Üniversitelerde etkin idari görevler, çoğunlukla rektörlük seçimlerine göre verilir. Oy verdiğiniz kişi rektör olursa, rektör yardımcısı, dekan, müdür veya bunların yardımcısı olursunuz. Benim için böyle bir görev olmadı.

 

-YANİ REKTÖRLÜK SEÇİMLERİNDE KAZANAN TARAFTA OLMADINIZ!

 

Kısmen öyle söylenebilir.
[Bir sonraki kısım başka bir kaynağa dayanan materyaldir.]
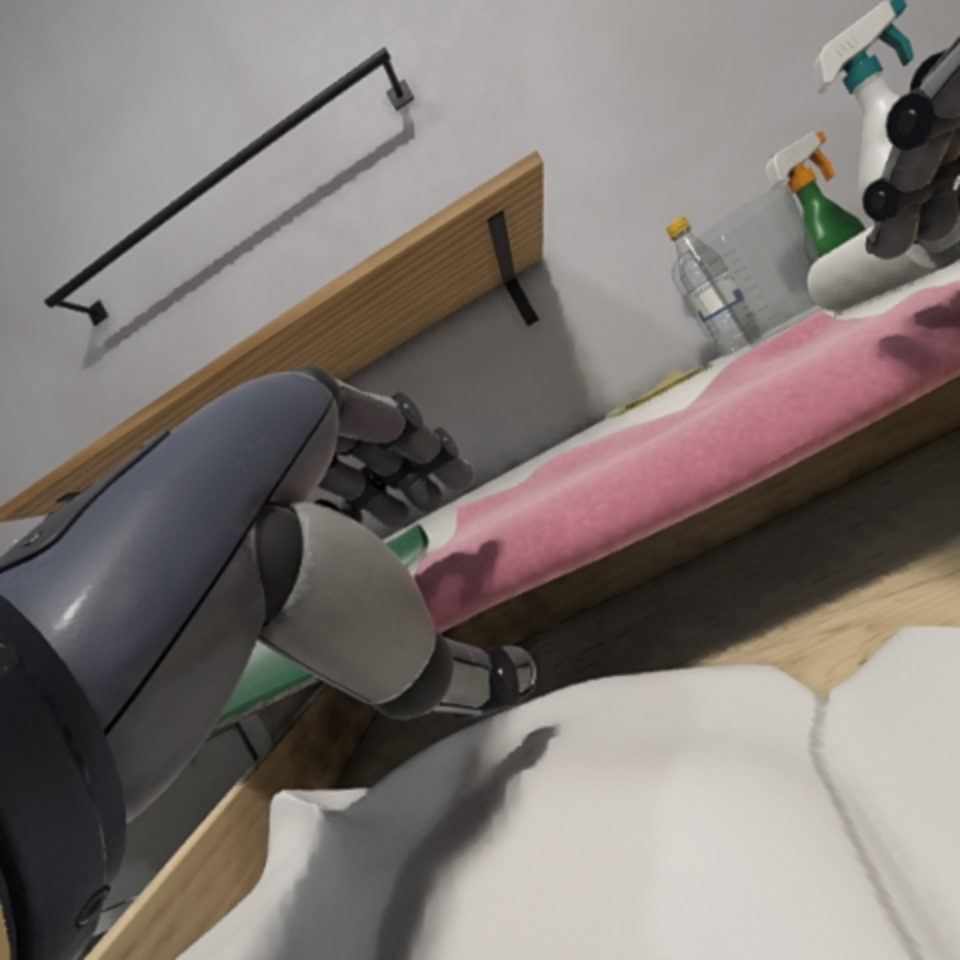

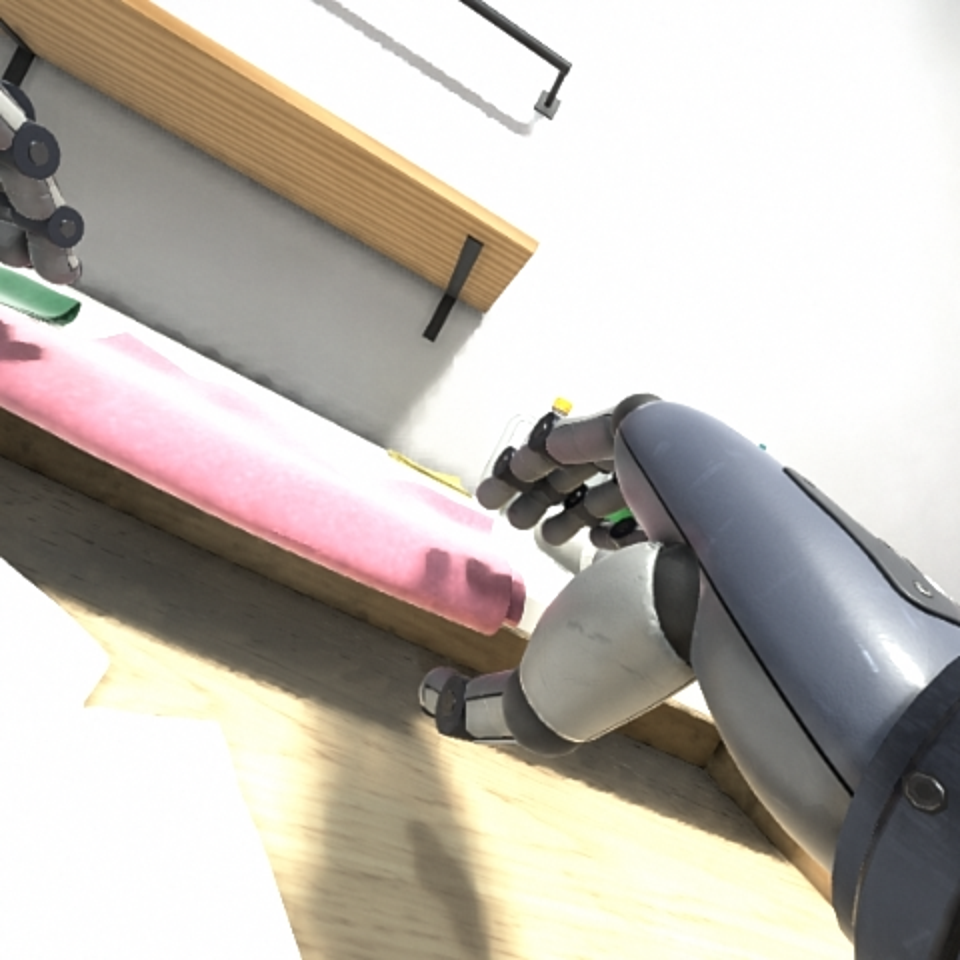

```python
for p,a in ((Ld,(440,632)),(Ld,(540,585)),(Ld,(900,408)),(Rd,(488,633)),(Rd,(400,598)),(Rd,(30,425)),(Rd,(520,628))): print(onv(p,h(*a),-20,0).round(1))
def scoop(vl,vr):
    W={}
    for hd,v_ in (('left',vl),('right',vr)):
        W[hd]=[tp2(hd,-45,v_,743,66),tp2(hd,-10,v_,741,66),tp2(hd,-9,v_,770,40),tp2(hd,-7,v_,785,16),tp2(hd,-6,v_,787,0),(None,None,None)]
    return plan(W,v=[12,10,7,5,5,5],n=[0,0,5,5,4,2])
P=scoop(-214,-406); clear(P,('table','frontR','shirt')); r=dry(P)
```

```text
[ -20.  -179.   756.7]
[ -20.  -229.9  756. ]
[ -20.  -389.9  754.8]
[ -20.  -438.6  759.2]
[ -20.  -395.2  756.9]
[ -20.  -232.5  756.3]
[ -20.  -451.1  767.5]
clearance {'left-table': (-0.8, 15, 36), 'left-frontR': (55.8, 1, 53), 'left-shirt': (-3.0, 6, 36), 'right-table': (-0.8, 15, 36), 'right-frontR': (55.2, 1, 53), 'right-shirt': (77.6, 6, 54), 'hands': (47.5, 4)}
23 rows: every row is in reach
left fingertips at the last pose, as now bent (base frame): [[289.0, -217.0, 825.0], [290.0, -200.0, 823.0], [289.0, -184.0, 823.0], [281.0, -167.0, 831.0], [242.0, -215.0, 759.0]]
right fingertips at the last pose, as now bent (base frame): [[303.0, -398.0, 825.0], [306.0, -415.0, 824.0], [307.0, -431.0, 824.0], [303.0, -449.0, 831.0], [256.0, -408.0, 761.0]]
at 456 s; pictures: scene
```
Sistem ifade ettiğim gibi işlediğinden dolayı idari görevim olmadı; layık olmadığım veya yapamayacağım için değil. Ancak kendi alanımızla ilgili birimlerde, Anabilim Dalı Başkanı, Çiftlik Müdür Yardımcılığı, Bölüm Başkan Yardımcılığı, Fakülte Kurul Üyeliği, Dergi Yürütme Kurulu Üyeliği gibi görevler üstendim. Bu görevler idari görevin dışında akademik görevler olarak adlandırılabilir.

 

-NİÇİN ADAY OLDUNUZ? AÇIKLAR MISINIZ?

Üniversite öğrencilik hayatım dahil 23 yıl, yaklaşık çeyrek asır yükseköğretim sisteminin içinde bulunuyorum. Kuruluşundan itibaren de Kafkas Üniversitesinin öğretim elemanı olarak çalışıyorum. YÖK sistemini, Üniversitemizi ve Kars’ı iyi tanıdığımı düşünüyorum. Akademik hayatım süresince çok çalışan, emek veren ve en önemlisi arkası (torpili) olmayan birisi olmanın kazandırdığı özgüvene dayanarak aday oldum. Açık sözlü, açık yürekli, eğrisi, doğrusu olan, sorumluluk duygusu taşıyan birisi olduğum için aday oldum. Bilime inanan, kişi ve ülkelerin geleceğinin bilimsel verilere göre şekillendiğini bildiğim için aday oldum. Bu milletin geçmişi ile onur duyan, atalarımızın bizlerin üzerindeki haklarını helal ettirecek anlayışa ve çabaya sahip olduğum için aday oldum. Çalışmaya, daha çok çalışmaya, birlik ve beraberliğimizi perçinlemeye daha çok ihtiyacımızın olduğu bir dönemi yaşadığımız için aday oldum. Kafkas Üniversitesini doğudan yükselen bir bilim güneşi haline getirmek potansiyeline sahip olduğum için aday oldum. En azından rektörlük seçimleri dolayısı ile üniversitemiz, gerek üniversite camiasında gerekse Kars ve Ülke genelinde tartışılsın, öğrencilerimiz, akademik ve idari personelimizin durumları gündeme gelsin, konuşulsun, projeler geliştirilsin düşüncesiyle aday oldum.

 

-DAHA YENİ PROFESÖR OLDUĞUNUZ HALDE, REKTÖRLÜK GİBİ TECRÜBE VE SORUMLULUK İSTEYEN BİR GÖREVE ŞİMDİ DEĞİL DE, SONRAKİ YILLARDA ADAY OLSAYDINIZ DAHA İYİ OLMAZ MIYDI?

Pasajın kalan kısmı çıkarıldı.